The capsule determines >90 different pneumococcal serotypes, which vary in capsule size, virulence, duration, and prevalence of carriage. Current serotype-specific vaccines elicit anticapsule antibodies. Pneumococcus can take up exogenous DNA by transformation and insert it into its chromosome by homologous recombination. This mechanism has disseminated drug resistance and generated vaccine escape variants. It is hence crucial to pneumococcal evolutionary response to interventions, but there has been no systematic study quantifying whether serotypes vary in recombination and whether this is associated with serotype-specific properties such as capsule size or carriage duration. Larger capsules could physically inhibit DNA uptake, or given the longer carriage duration for larger capsules, this may promote recombination. We find that recombination varies among capsules and is associated with capsule size, carriage duration, and carriage prevalence and negatively associated with invasiveness. The consequence of this work is that serotypes with different capsules may respond differently to selective pressures like vaccines.

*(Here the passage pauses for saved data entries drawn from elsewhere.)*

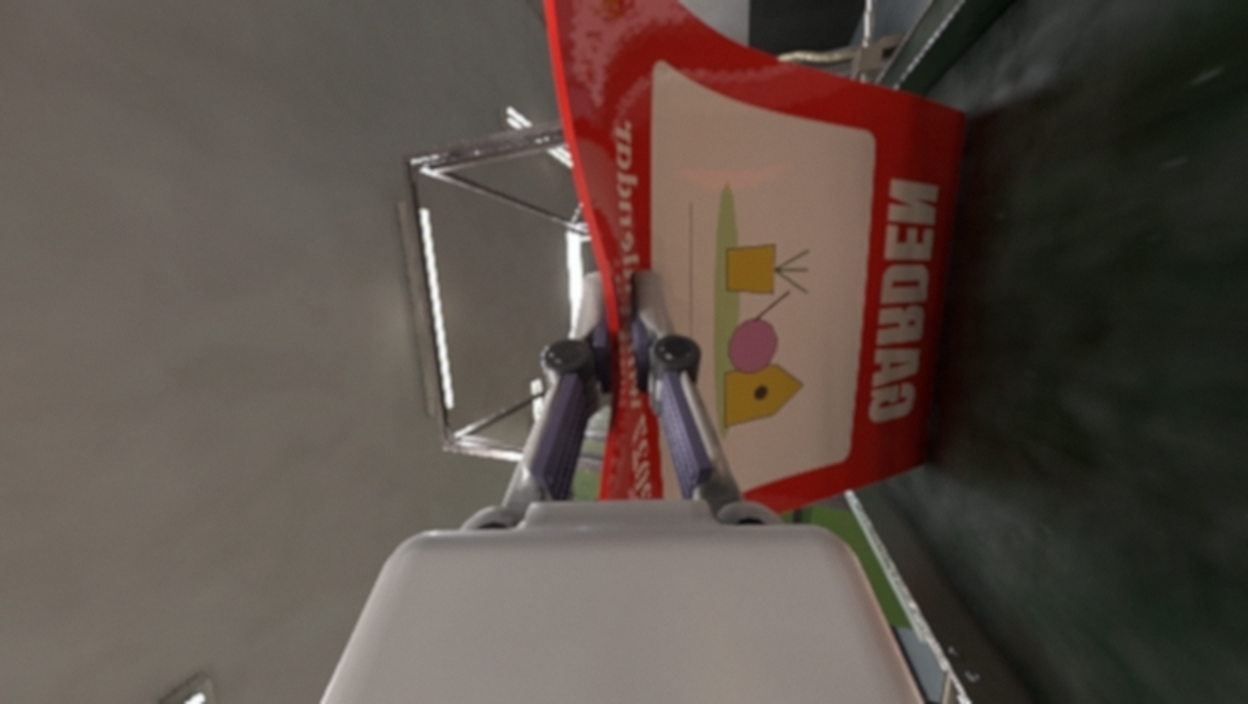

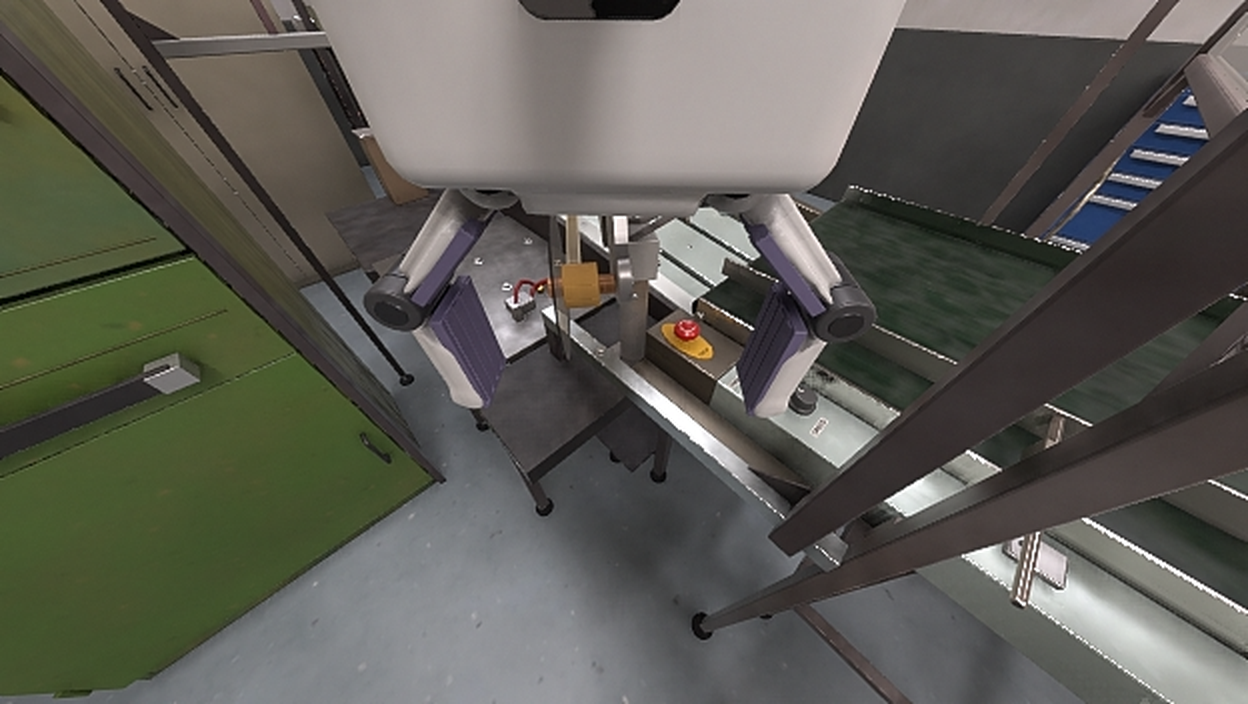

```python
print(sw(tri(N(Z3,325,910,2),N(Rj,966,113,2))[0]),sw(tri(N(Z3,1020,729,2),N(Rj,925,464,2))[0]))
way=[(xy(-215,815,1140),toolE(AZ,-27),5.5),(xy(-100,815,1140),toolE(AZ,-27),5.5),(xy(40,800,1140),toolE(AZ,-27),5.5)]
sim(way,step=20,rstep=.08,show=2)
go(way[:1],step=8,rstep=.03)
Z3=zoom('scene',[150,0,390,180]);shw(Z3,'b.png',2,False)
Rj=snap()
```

肺炎链球菌在全球范围内导致侵袭性肺炎球菌疾病(IPD)的负担很重,尤其是在资源匮乏地区的儿童中。与许多细菌一样,肺炎球菌可以通过转化和同源重组从其他菌株甚至其他物种中导入DNA,这使得肺炎球菌能够逃避抗生素和肺炎球菌结合疫苗(PCV)等临床干预措施。肺炎球菌被包裹在一个复杂的多糖荚膜中,该荚膜决定了血清型;荚膜大小各异,并与包括携带率和毒力在内的特性相关。我们利用在马拉维采集的多种血清型的基因组数据,确定并量化了荚膜与重组事件之间的关联。我们既确定了相对于突变由重组引入的变异量(相对率),也确定了每个分离株发生的个体重组事件的数量(频率)。通过单变量分析,我们发现这两种重组指标与多个与荚膜相关的因素之间存在关联,包括携带时间和携带率。由于许多荚膜因素相互关联,我们使用多变量分析来校正共线性。荚膜大小和携带时间与重组仍呈正相关,尽管P值有所降低,这种效应可能是通过与较大荚膜相关的一些未检测的其他特性介导的。这项工作描述了血清型对重组的重要影响,而这一点此前一直被忽视。虽然这种效应是如何实现的细节仍有待确定,但它可能对疫苗和其他干预措施的血清型特异性反应产生重要影响。
荚膜决定了90多种不同的肺炎球菌血清型,这些血清型在荚膜大小、毒力、携带时间和携带率方面各不相同。目前的血清型特异性疫苗可引发抗荚膜抗体。肺炎球菌可以通过转化摄取外源DNA,并通过同源重组将其插入染色体。这种机制传播了耐药性并产生了疫苗逃逸变体。因此,这对肺炎球菌对干预措施的进化反应至关重要,但此前没有系统研究量化血清型在重组方面是否存在差异,以及这是否与血清型特异性特性如荚膜大小或携带时间有关。较大的荚膜可能会物理性地抑制DNA摄取,或者鉴于较大荚膜的携带时间更长,这可能会促进重组。我们发现重组在不同荚膜之间存在差异,并且与荚膜大小、携带时间和携带率相关,与侵袭性呈负相关。这项工作的结果是,具有不同荚膜的血清型可能对疫苗等选择压力有不同的反应。